Je reviens sur le chambertin qui est éblouissant.
Le Château d’Yquem Sauternes 1955 est présenté par Pierre Lurton toujours lyrique et plaisantin. La couleur du vin est de miel foncé. Le nez est sucré, de miel et de zeste confit. En bouche, c’est du miel. Il est magique. Il est beau, jeune, le sucre est superbement intégré. Les fruits jaunes sont gourmands. C’est un grand Yquem. Peut-être pas dans les millésimes mythiques, mais il a tous les attributs d’un vin exceptionnel dont surtout son immense fraîcheur. Le finale est tonitruant et d’une fraîcheur inimaginable. Sa sucrosité est intégrée. C’est un vin léger, voluptueux, fastueux, d’une séduction quasi érotique majeure.
Cela n’a pas de sens de classer ces huit vins mythiques car chacun exprime l’excellence absolue du vin français.
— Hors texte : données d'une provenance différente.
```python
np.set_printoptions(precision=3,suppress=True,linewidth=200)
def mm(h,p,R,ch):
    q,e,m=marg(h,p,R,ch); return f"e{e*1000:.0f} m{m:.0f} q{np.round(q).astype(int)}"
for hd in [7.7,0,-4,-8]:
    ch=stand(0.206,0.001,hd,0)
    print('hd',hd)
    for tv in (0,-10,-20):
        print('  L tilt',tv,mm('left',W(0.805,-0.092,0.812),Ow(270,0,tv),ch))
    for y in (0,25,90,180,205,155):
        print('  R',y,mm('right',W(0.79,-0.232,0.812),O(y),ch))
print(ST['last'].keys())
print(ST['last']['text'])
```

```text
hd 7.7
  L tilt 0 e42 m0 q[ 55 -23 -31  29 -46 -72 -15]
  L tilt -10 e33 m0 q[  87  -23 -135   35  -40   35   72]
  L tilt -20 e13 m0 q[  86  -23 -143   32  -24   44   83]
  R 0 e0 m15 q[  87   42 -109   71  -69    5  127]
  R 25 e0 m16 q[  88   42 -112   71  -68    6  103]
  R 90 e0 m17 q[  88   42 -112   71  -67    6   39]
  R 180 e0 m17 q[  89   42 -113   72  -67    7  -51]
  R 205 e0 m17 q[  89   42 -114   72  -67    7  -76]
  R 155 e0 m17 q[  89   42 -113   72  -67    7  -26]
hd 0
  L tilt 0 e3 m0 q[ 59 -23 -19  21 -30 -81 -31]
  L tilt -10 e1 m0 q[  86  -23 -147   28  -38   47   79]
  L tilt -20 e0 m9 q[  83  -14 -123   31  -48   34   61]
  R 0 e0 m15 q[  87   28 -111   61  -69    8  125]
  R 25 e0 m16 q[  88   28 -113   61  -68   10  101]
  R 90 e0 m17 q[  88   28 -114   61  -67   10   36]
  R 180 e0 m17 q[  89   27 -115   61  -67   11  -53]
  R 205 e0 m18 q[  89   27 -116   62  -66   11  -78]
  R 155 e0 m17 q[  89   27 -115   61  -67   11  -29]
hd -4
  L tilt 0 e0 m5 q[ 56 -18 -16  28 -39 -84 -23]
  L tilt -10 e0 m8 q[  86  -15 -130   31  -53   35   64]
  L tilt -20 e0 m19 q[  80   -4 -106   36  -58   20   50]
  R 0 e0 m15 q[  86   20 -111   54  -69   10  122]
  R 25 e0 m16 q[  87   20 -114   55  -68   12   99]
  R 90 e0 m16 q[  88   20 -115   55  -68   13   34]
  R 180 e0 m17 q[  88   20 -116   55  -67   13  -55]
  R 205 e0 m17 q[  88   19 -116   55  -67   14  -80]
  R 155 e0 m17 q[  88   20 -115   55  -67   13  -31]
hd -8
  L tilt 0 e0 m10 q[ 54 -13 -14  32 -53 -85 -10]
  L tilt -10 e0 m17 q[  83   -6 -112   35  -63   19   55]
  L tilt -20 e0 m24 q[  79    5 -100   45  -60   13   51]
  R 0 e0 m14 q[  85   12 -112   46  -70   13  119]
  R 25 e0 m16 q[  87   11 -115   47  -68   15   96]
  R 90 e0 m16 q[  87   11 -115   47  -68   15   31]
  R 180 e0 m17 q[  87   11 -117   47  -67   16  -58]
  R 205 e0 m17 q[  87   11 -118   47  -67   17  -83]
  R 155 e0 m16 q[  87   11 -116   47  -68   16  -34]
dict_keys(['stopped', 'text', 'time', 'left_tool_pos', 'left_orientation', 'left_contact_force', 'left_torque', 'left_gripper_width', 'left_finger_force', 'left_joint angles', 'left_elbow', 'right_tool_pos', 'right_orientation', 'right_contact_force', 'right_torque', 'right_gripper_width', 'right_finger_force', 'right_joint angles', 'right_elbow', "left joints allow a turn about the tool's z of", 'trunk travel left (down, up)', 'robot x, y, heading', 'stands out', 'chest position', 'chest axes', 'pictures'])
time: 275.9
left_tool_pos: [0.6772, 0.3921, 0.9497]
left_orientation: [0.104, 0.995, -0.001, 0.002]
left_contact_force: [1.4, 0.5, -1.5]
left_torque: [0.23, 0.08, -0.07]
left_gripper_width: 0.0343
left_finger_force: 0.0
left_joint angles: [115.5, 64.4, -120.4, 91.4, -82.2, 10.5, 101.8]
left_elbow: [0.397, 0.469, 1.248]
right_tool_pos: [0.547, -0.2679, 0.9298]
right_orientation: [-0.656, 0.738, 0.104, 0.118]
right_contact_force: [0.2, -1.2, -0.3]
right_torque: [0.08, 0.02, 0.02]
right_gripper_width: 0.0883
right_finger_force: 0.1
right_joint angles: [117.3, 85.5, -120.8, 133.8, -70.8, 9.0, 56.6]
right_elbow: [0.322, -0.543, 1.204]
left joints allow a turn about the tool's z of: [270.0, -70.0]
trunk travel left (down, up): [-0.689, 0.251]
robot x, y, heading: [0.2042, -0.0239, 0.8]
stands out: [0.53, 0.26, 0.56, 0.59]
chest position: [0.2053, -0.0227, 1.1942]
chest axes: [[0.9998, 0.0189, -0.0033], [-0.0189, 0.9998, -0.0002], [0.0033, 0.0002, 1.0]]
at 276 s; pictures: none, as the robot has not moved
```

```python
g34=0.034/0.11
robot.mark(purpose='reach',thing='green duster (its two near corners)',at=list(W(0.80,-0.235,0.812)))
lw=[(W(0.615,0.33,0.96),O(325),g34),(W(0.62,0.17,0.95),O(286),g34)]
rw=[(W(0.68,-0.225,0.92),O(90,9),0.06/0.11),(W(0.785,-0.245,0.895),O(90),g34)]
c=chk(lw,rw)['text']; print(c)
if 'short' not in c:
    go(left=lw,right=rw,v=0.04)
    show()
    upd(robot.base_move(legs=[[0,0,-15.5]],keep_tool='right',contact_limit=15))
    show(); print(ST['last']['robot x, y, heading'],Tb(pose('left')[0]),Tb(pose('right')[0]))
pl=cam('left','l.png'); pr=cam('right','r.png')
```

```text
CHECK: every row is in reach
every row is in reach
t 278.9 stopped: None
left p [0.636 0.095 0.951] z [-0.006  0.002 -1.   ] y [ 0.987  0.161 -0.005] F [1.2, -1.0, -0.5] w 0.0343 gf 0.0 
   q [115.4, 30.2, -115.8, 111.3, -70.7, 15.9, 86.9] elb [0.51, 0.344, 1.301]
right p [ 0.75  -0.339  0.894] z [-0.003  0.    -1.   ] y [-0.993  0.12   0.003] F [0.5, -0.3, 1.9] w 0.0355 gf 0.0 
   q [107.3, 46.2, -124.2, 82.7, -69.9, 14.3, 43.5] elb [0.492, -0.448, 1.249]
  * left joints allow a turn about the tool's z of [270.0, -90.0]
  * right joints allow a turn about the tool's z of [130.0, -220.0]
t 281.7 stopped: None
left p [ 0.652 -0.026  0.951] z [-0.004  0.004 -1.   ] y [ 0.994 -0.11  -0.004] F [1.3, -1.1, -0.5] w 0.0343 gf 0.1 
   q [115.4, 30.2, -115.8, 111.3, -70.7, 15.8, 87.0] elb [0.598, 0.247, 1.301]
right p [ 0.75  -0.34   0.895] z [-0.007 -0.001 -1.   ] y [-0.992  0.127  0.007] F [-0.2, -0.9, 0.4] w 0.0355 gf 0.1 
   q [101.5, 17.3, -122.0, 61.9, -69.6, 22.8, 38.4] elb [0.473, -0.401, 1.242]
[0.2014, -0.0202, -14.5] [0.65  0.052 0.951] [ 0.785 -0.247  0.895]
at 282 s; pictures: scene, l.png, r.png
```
On invite les vignerons à se retrouver dans le salon des blogueurs pour partager un Champagne Dom Pérignon P2 1995 brillantissime. Nous bavardons quelques minutes et comme Richard Geoffroy a son train à 15h30, nous décidons d’aller déjeuner tous les deux au bar de l’hôtel Meurice. Le restaurant gastronomique est fermé le samedi, la brasserie Dali a toutes ses tables occupées. Comme Richard préfère être dans cette belle salle plutôt que d’aller au bar, nous restons dans la salle, mais à une table jouxtant le bar, qui sera dressée sans nappe, comme au bar. Richard décide que nous déjeunerons à l’eau ce qui est une sage résolution qui tombe bien car les prix de la carte des vins sont dans la zone du camp numéro quatre de l’ascension de l’Everest.
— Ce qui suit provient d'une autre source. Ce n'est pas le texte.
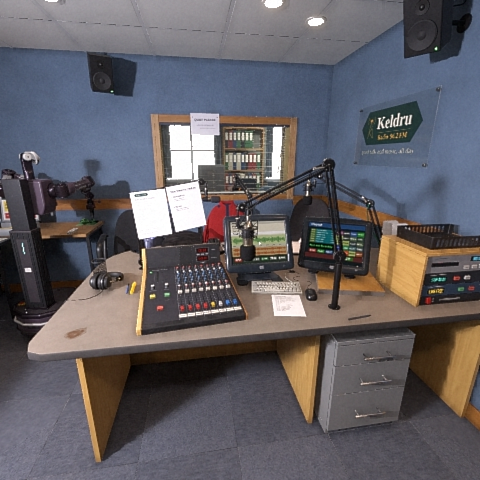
Nous choisissons une poitrine de veau fondante, chou et panais au gingembre. Le plat est délicieux, bien conçu, aux saveurs coordonnées. Avec le gras du veau j’imagine qu’un champagne serait le plus adapté, à cause de la bulle et je ne sais pas pourquoi, l’idée qui traverse ma tête est un champagne de 1934, comme Pol Roger ou Dom Pérignon. Nous avons le temps de bavarder sur des sujets variés concernant le monde du vin. Richard prend le métro pour la Gare de l’Est et je retourne au Grand Tasting.
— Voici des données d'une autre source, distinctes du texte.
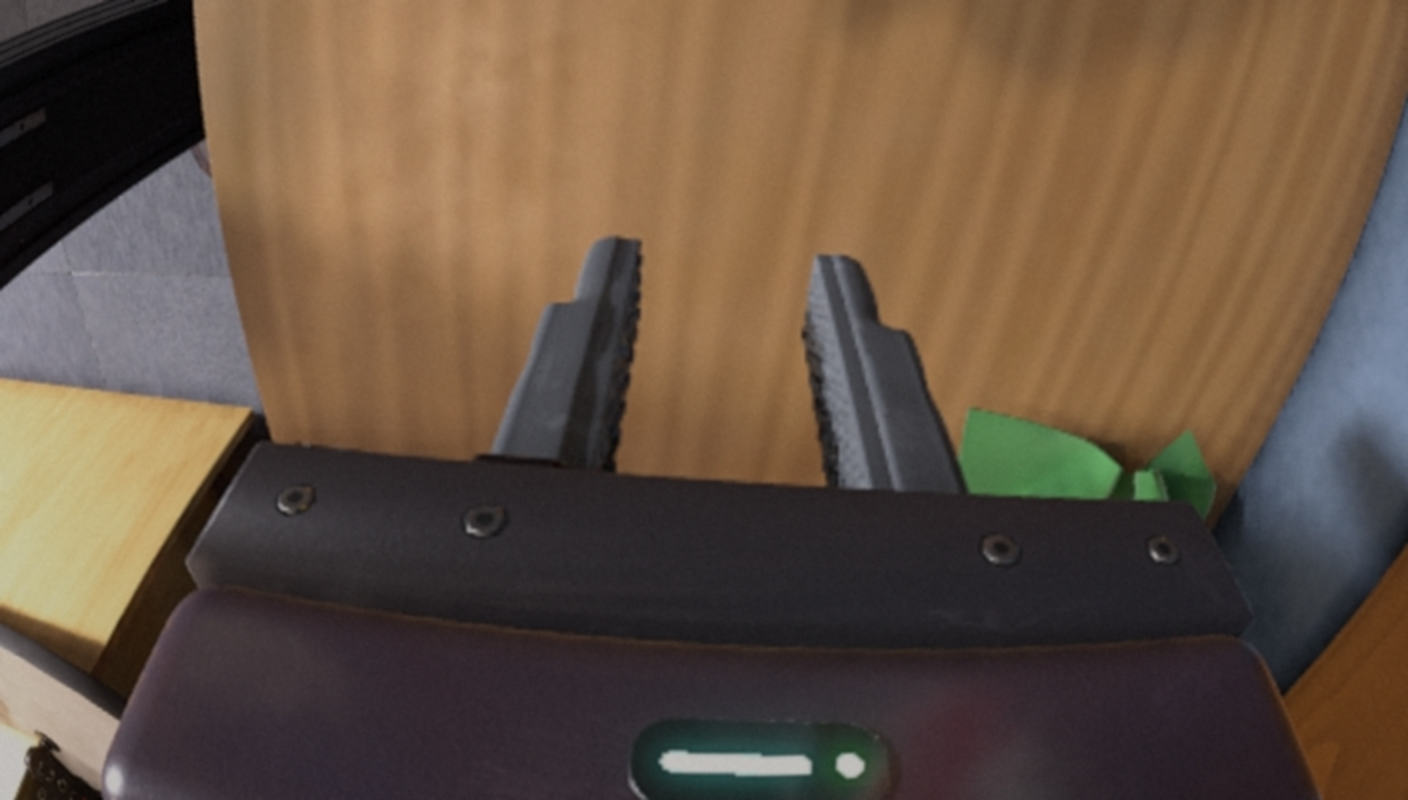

Au Grand Tasting il y a environ 350 vignerons qui sont présents. Je suis allé à de nombreux stands saluer des vignerons que je connais et goûter de-ci-delà quelques vins, toujours plaisants et généreusement offerts. Ce salon est incontournable. Il est à remarquer que sur trois Master Class nous aurons eu accès à un Champagne Veuve Clicquot Carte Jaune magnum base 1953, un Corton Charlemagne Bouchard Père & Fils magnum 1955 et un Château d’Yquem Sauternes 1955. Ce n’est pas anodin de constater que ceux qui veulent faire plaisir au public du Grand Tasting apportent des vins de soixante ans. La reconnaissance du pouvoir de l’âge est une bonne chose. J’en suis ravi.
La participation du public a été incroyable, avec des queues interminables à toutes les heures d’ouverture. Vive le Grand Tasting.
Jean Louis Chave, Philippe Dhalluin, Richard Geoffroy, Michel Bettane, Pierre Lurton, Jean Trimbach, Jean-Valmy Nicolas. Jean-Louis Trapet ne figure pas sur la photo.